Naomi Wolf, a writer who has prided herself on her secular world view, disdaining anything religious, writes of encountering God, which changed her and the way she now understands her self and the world. It was an experience she did not seek or want. “It was upsetting,” she writes, “it shook me, it scared me, it created upheaval in my life, it was painful and unwelcome (as well as joyful and liberating).” What it has meant is that everything now is different. “As I’ve moved into a spiritual path, I’ve come to realize that every choice matters.” Words and thoughts, as well as actions, now have a significance they did not have before. Nothing is inconsequential. “I’m conscious that every single thing I put out is going to come back to me, and that every intention I have is going to manifest in the world. So I try to live more carefully now.”

We’re all climbing the mountain of God. The mountain is a symbol of the spiritual journey. It is likely we’re at different stages. That is why the season of Lent follows. The call to take on a spiritual discipline or practice for a specific period of time is to move us in our journey toward God. Sometimes we get stuck. The spiritual disciplines that Lent encourages are to help us get unstuck, to free us to move on.

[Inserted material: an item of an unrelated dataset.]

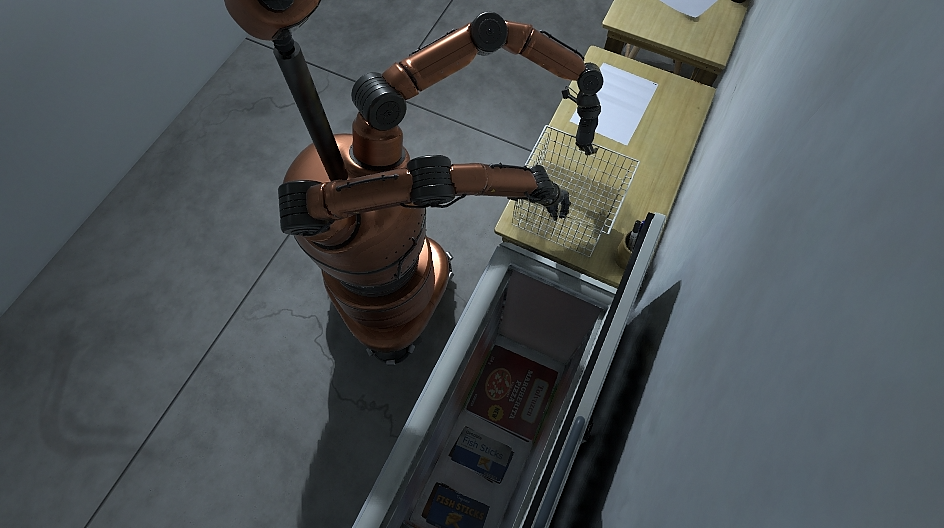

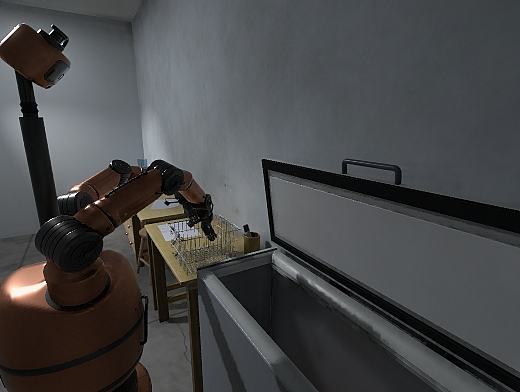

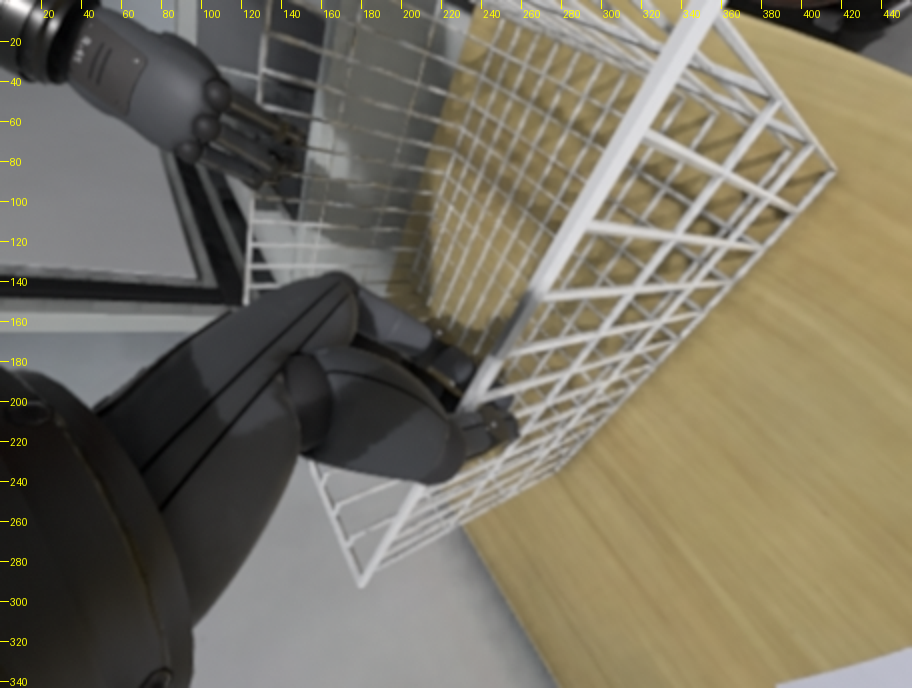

The story of the transfiguration is given us just before we embark on Lent, given to remind us of the goal of our journey, the purpose of our living, which is to see the world in the light of God, to see other people not in racial categories or other stereotypes but to see every human being as a member of our own family, and to see the entire creation as an expression of the divine. And just as the story took place prior to Jesus’ decision to go to Jerusalem, where he would suffer and die, so we are reminded that whatever lies ahead for us, however difficult the way ahead, and when death itself comes, there is God, there is light and beauty and good, and because God is all is well. Be at peace, live carefully, that is, with care, and let the light of God light your way ahead.